Getting started with a new way of thinking takes time and perhaps a little training.

Training comes with a few key advantages. 

1.No one will ever say “no” to training. We all want to develop. “Become a Design Thinking guru?” “Yes please!” There’s no better way to persuade folks to adopt new ways of working.

2.Good training provides a taster… you get to try stuff out and find out what works for you. You get a sense of the way in – and what it can give you.

3.You normally start with the basics. You’d be given a some instruction on where to develop things further should that be of interest. You’d know what’s safe to do yourself and when to enlist someone with more knowledge and experience.

Everything starts with ’Mindsets’?

Real change begins with a change in thinking. The development of new skills begins this way too.

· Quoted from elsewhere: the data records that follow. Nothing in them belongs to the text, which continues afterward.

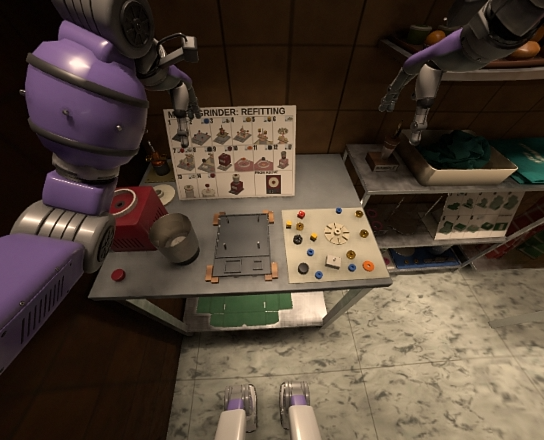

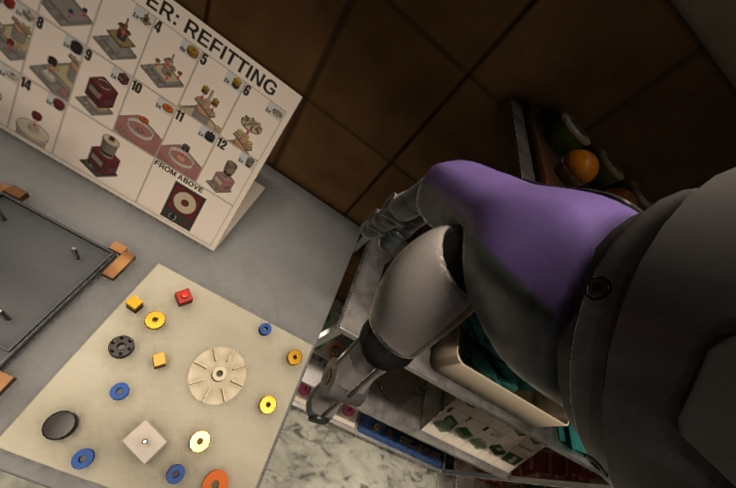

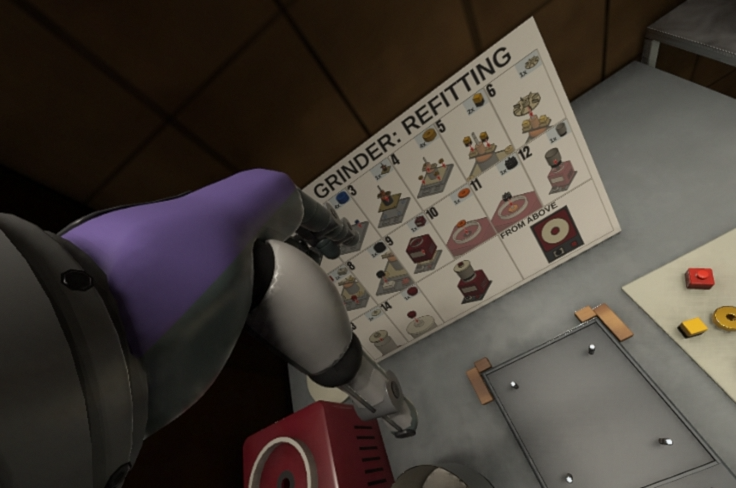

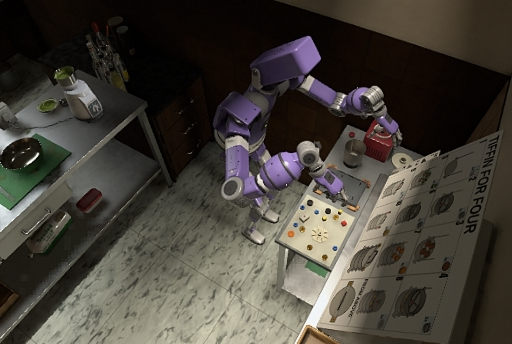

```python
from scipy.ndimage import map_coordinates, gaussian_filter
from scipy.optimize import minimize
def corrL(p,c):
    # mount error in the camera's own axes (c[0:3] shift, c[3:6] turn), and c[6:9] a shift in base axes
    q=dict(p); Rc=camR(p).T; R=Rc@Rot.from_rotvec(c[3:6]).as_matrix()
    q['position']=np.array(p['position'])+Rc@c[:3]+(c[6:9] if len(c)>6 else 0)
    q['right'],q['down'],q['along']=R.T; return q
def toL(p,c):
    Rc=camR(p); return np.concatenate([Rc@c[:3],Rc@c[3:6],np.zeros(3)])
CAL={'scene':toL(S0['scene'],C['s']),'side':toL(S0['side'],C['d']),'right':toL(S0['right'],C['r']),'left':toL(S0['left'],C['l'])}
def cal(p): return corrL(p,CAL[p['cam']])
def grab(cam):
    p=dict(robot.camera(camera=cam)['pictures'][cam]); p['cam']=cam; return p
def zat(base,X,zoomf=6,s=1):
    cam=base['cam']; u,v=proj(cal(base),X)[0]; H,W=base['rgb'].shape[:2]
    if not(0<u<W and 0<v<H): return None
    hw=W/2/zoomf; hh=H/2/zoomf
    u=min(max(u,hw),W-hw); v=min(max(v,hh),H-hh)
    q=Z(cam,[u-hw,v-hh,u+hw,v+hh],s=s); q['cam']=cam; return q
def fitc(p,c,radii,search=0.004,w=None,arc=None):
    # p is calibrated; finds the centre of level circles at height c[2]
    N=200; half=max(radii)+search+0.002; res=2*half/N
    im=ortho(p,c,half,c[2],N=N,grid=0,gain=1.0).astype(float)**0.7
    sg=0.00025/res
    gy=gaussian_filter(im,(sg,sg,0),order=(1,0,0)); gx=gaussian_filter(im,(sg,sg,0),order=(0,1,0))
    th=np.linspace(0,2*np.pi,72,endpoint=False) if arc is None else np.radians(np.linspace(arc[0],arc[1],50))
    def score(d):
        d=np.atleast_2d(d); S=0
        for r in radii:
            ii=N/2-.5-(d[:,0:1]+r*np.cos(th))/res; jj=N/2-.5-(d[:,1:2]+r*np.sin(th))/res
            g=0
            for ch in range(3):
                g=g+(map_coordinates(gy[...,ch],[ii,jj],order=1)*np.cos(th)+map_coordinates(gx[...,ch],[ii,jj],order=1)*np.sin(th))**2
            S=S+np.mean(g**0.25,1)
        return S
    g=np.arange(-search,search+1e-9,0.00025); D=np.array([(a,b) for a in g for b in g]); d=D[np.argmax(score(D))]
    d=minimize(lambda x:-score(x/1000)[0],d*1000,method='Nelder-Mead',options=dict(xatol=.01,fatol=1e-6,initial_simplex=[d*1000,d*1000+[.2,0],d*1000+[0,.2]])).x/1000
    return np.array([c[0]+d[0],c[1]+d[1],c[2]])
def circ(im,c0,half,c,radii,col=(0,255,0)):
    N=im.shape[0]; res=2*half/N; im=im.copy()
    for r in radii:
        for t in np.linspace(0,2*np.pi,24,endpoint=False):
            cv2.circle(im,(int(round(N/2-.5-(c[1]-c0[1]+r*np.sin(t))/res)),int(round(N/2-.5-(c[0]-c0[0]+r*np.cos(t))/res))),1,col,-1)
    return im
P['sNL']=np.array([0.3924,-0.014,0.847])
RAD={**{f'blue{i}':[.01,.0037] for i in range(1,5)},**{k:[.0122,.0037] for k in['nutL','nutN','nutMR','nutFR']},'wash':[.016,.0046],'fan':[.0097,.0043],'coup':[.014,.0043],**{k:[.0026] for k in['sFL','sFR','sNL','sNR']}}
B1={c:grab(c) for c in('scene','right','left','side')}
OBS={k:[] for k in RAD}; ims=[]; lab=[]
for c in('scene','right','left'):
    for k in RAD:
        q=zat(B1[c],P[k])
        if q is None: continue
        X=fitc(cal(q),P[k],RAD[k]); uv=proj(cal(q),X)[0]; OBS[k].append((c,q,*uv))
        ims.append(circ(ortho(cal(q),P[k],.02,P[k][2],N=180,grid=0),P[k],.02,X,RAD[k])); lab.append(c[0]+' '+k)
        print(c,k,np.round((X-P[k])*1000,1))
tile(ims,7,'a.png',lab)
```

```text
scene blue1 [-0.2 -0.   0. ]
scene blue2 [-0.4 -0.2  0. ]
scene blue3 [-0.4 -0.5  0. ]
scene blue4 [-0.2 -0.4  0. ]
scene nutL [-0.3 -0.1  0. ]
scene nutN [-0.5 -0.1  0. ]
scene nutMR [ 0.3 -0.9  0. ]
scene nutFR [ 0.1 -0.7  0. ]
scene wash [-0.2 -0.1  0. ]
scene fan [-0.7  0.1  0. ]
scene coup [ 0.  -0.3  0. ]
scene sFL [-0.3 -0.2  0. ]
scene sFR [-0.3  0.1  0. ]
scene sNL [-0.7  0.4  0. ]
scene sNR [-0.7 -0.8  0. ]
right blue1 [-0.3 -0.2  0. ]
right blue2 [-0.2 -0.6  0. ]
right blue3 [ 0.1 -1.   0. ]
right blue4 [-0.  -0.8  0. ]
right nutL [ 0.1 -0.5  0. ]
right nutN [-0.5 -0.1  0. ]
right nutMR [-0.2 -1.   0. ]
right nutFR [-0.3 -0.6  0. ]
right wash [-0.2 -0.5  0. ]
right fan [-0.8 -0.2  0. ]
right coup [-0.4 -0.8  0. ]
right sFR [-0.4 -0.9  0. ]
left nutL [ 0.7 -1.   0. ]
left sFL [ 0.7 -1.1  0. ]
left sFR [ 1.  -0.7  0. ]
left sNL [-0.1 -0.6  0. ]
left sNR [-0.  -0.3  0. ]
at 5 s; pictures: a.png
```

To illustrate this, I’ve drafted something! Very much a work in progress…

48 ways in which designers think differently!

I’ll share this in a subsequent post…

The thought is that by adopting the mindset – you get some of that fertile soil for getting going with each Design skill. Each one attempts to sweep aside a less helpful default way of thinking and behaving – laying the way clear to develop the corresponding skill…

Ultimately there’s more than one way to get there I suspect. But it’s worth trying to list out some useful thinking habits – and it’d act as a bit of a definition for what I mean when I say Design Thinking.